If you can read this right now, there is so much to be thankful for.

I have always been fascinated with World War II. The mere idea that there was this brutal evil in the world, and a massive coalition of human beings united to stop it – successfully – by sacrificing everything they could? It grips me.

I’m in the middle of reading The Longest Winter, an excellent book about the Battle of the Bulge. I highly recommend you grab a copy at that link. I’m about 3/4 of the way through it, and it’s stunning what some of these men went through.

There are tons of examples throughout the book (and many more like it), but I want to focus on one aspect that I came across in recent chapters.

The platoon that the book focuses on has been captured. Basically, all the main characters – real people – are now prisoners of war. This is a true account, cobbled together from interviews and other cited research scattered throughout the book.

The Germans have loaded them onto train cars to take them… somewhere.

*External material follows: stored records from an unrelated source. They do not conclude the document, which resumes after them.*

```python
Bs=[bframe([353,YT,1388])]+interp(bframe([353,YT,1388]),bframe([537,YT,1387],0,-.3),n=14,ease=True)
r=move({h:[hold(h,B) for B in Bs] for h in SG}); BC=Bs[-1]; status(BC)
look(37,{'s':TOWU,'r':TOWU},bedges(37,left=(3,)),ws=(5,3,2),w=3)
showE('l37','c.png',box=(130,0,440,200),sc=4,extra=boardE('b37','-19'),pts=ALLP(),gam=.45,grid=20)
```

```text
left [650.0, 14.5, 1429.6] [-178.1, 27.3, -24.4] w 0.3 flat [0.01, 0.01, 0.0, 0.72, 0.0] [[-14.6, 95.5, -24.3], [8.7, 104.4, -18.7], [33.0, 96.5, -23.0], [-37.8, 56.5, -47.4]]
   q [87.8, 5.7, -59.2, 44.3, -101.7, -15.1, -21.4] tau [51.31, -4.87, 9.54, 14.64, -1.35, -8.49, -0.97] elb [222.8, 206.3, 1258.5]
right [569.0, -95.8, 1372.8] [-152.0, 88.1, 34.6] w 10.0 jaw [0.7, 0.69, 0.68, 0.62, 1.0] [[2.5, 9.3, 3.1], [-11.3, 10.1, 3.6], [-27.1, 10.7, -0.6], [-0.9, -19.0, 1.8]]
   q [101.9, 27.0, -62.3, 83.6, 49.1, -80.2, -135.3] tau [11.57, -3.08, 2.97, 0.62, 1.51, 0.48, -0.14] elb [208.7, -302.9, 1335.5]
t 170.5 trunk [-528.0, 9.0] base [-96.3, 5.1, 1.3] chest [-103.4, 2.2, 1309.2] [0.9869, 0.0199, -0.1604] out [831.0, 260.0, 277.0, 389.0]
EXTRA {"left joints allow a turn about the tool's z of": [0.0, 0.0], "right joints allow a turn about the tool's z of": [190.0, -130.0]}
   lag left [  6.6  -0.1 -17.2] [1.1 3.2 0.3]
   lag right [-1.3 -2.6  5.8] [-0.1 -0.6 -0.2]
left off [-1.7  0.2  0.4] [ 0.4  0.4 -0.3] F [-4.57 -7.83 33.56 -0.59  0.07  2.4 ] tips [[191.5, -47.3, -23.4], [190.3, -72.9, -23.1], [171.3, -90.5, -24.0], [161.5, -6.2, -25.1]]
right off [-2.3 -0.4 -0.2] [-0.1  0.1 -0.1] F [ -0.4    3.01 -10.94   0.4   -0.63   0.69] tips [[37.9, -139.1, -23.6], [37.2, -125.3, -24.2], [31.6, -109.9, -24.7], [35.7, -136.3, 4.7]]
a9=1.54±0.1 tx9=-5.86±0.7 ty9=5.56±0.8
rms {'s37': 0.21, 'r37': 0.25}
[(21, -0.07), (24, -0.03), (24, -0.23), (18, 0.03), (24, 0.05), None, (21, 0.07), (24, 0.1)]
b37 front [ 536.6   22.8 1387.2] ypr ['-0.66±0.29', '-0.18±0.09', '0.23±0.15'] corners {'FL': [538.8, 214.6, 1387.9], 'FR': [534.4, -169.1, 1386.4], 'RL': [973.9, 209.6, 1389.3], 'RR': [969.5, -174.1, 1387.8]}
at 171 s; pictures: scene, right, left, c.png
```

Let’s start there: you have battled frostbite, starvation, trench foot, and injury. You’re already psychologically damaged by war itself. Now, you’re jammed into a train car with no place to sit or lie down, with hundreds of other men. None of you have showered or brushed your teeth in weeks. There is no fresh air, no light, no freedom for days at a time. You don’t know where you’re going, even!

And there’s no bathroom.

You’re all taking turns relieving yourself in a corner of the train car. You all share the same air and space as this pile of excrement that grows in the corner. There’s only one small air vent, so it’s not like you can ever get away from the smell.

At various points, you’re all suffering from dysentery. A helmet is passed around so that you can defecate in it, and everybody takes turns sitting by the vent and having to empty the helmet out through it.

And this is just what the healthy soldiers went through.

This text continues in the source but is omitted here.